I believe firmly in education - or, rather, in intellectual self-improvement. It doesn’t need to be learned in school, though that definitely helps. Being in an academic setting has taught me plenty, but most of all, it’s taught me to treat my own mind as an instrument to be handled with deliberateness and precision. That’s not to say that I always succeed.

From how it sounds, my goals and studies differ significantly from yours. That’s not to say that mine are superior or yours inferior - only that it might be difficult for you or your classmates to judge objectively, by your own standards, the “usefulness” or “creativity” of my intellectual attitudes toward the world when the natures of our inquiries differ so thoroughly.

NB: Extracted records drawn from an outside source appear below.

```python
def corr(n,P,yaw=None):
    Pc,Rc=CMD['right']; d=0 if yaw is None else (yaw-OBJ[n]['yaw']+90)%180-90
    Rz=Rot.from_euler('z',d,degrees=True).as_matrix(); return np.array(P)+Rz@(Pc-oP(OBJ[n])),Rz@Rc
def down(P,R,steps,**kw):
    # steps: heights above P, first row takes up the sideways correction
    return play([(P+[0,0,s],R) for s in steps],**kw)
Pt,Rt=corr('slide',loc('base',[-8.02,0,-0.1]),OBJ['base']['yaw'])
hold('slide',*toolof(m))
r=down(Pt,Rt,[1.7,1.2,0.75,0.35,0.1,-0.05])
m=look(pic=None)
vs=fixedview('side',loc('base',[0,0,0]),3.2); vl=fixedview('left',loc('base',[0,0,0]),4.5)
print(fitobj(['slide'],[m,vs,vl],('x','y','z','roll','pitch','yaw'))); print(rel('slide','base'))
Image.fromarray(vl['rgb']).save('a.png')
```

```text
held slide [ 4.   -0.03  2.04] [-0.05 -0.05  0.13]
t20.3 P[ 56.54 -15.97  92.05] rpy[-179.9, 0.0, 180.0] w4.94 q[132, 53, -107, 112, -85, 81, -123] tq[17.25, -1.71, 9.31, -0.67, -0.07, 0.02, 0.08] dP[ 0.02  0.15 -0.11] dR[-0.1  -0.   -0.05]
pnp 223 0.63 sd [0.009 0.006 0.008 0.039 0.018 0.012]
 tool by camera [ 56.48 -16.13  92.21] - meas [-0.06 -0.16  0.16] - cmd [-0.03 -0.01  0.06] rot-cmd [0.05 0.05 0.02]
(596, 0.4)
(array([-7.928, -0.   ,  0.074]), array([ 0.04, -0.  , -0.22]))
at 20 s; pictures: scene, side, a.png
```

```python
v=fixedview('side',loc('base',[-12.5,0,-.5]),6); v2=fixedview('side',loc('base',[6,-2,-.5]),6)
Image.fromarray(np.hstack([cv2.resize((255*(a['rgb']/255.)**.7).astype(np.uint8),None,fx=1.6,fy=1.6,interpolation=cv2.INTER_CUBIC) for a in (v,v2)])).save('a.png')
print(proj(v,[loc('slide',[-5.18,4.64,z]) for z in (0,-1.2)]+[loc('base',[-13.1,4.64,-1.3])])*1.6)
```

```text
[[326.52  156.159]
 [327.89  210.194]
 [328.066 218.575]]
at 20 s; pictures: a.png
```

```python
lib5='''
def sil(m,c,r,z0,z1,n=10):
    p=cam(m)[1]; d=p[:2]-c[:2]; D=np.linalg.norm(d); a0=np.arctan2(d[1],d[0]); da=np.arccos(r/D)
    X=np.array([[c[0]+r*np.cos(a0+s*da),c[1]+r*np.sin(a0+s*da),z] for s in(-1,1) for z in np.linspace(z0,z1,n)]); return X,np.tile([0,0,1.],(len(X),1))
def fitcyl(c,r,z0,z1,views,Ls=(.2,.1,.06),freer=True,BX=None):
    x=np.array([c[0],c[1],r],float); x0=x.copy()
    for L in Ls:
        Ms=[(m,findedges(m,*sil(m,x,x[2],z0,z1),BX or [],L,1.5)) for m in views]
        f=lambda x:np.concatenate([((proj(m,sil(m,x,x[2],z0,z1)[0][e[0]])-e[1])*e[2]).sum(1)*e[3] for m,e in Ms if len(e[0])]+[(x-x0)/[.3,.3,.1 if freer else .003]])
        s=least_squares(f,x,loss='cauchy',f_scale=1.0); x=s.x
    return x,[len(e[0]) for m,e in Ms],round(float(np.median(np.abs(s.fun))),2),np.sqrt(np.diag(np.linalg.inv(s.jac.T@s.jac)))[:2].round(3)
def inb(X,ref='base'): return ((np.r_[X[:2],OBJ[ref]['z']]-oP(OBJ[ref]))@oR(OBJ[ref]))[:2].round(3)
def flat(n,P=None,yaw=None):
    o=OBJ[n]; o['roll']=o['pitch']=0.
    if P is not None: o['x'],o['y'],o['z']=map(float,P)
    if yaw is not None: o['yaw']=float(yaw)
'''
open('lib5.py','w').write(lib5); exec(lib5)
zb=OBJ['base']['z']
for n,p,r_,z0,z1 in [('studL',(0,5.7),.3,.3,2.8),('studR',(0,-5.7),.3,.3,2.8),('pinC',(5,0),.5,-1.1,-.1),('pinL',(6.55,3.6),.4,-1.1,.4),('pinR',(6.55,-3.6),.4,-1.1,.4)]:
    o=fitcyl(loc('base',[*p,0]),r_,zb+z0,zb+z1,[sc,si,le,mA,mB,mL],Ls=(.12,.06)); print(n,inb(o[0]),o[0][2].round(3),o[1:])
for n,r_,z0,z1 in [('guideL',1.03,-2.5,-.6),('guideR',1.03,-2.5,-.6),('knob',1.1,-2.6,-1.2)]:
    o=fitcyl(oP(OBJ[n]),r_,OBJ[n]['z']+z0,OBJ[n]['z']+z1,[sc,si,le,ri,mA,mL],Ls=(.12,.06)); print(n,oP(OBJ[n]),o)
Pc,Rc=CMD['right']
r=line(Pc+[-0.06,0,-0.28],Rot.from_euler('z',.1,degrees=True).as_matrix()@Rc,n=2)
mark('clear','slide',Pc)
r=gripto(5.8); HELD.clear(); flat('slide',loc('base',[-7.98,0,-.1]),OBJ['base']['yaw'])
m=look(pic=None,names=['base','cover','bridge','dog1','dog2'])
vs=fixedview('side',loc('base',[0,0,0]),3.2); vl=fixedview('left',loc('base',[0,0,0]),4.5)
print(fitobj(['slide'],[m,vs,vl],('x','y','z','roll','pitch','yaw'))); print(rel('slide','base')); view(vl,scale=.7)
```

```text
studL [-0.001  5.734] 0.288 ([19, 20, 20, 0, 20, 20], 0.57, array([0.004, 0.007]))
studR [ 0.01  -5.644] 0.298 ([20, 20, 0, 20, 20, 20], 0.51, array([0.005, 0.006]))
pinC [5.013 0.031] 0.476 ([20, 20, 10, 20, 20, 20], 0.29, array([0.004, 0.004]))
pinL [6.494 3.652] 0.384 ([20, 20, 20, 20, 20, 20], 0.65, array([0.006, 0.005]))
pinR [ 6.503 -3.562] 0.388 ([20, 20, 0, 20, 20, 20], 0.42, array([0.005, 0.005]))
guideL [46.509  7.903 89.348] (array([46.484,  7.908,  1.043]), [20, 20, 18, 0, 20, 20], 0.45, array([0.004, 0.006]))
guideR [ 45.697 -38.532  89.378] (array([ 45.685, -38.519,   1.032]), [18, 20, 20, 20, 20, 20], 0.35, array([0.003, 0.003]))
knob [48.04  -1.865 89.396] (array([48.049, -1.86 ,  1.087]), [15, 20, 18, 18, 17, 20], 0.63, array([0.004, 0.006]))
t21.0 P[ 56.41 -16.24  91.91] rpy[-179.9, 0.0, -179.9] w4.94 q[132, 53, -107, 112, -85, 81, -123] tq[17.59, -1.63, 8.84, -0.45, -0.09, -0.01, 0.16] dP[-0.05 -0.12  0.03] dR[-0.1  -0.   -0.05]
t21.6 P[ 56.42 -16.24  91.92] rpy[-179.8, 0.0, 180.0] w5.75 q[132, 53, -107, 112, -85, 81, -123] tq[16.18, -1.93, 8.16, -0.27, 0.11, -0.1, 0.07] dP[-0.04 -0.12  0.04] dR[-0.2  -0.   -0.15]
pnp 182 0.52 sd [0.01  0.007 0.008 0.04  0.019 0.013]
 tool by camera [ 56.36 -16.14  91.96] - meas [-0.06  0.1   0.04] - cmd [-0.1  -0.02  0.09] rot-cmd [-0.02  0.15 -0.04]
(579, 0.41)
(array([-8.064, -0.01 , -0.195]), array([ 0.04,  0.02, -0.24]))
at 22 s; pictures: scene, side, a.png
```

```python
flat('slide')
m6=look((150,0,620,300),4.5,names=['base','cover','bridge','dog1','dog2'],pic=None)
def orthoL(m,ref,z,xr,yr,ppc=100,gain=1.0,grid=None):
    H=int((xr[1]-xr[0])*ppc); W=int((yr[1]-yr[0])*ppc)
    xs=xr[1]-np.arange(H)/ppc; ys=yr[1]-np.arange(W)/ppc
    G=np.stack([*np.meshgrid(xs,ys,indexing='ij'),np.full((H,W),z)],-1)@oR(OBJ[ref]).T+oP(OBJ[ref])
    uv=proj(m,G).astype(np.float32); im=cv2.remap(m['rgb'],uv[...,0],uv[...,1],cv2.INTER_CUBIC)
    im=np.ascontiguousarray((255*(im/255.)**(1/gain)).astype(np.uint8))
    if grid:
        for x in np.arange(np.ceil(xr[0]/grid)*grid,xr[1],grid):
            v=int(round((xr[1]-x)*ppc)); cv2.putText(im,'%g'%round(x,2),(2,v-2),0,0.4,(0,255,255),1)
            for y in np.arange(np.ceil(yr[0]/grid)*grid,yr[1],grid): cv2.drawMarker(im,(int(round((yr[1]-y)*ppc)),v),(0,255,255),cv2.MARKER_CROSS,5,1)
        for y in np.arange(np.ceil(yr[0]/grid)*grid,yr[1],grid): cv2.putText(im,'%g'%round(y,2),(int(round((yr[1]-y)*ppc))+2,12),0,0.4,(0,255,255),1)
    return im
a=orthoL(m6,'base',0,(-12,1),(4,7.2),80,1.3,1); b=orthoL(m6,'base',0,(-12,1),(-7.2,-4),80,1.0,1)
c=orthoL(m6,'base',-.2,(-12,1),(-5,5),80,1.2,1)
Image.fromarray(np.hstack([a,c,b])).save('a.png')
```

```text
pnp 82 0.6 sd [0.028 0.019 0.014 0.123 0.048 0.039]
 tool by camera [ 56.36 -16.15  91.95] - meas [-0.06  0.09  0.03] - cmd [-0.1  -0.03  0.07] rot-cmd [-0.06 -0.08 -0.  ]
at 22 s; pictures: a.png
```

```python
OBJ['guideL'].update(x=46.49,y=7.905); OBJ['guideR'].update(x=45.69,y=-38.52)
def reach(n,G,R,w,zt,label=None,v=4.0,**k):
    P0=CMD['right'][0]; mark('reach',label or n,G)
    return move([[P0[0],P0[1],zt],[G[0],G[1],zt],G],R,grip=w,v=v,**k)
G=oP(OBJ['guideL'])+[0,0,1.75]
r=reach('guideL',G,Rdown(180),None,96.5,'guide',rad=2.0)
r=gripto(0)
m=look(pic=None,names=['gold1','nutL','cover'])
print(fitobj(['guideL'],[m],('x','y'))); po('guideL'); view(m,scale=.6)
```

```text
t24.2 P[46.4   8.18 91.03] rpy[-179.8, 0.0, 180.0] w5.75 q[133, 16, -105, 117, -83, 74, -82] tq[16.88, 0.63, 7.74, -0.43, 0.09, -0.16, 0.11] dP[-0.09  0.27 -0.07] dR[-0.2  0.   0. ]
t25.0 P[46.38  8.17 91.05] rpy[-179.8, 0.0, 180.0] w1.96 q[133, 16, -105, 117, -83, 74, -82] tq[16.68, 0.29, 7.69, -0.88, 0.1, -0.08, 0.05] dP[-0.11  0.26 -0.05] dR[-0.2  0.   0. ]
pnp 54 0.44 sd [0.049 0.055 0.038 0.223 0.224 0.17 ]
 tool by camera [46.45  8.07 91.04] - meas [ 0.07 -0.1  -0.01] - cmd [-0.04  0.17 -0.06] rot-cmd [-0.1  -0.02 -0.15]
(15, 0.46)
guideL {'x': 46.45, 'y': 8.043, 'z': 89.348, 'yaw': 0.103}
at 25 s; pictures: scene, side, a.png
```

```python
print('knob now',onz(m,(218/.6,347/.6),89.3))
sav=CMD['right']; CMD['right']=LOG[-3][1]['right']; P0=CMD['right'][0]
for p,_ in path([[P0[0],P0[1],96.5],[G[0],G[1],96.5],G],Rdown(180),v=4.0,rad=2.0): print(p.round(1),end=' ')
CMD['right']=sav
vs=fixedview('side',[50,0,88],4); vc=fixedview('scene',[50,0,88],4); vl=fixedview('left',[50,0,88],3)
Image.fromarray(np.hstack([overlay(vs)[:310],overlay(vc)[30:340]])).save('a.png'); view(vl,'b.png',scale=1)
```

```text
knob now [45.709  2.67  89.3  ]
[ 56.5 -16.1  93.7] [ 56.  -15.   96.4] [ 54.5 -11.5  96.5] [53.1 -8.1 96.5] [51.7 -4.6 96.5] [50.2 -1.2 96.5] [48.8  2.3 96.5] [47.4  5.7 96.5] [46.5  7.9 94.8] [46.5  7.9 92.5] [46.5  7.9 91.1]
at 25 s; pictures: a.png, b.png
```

It doesn’t take an academic to have views on the human condition, and academics often spend (or, perhaps, waste) much of their time focusing on intellectual hobbies and puzzles that the general will considers irrelevant. At best, academics apply the things they study back to society - even then, I suspect it rarely took their time in the ivory tower to figure out what “fascinates” them about the human condition. Chances are it’s pretty straightforward stuff.

If the human condition is really as universal as you assume it to be - given how readily you expected a cogent answer from someone with a completely different background - then the answer to what is most “objectively” interesting probably won’t come from either of our particular fields. Something like the nature of communication, perhaps, or the tragedy of how easily clear thought gets lost in translation. That could possibly make for a good answer.

But, with all due respect, what were you expecting? “The pursuit of truth”? “The way we beat on, boats against the current, borne ceaselessly into the past”? I’m no Diogenes or Fitzgerald. I doubt you would have answered by talking about morphemes, and the relationship between epiphenomenalism and reductive physicalism wouldn’t qualify on my part, either.

You seemed surprised that my answer was uncreative. It wasn’t my job to impress you - when talking about something as dense and far-reaching as the human condition, it’s one’s job not to be creative, but to be honest.

Perhaps you misconceive what philosophy majors do, which is entirely understandable. People seem to think we spend our days dressed in togas, pondering the meaning of life. They don’t really know what we study, and they expect us to have answers that are as wishy-washy as the questions they formulate for us. I don’t study philosophy to ponder the meaning of life (though I do that plenty on my own time). I do it to sharpen my analytical skills.

Incidentally, I would like to think that my two majors and general Penn education have given me a few poignant insights into the meaning of life. And they have led me to conclude that questions like yours are often less fruitful than their askers believe them to be.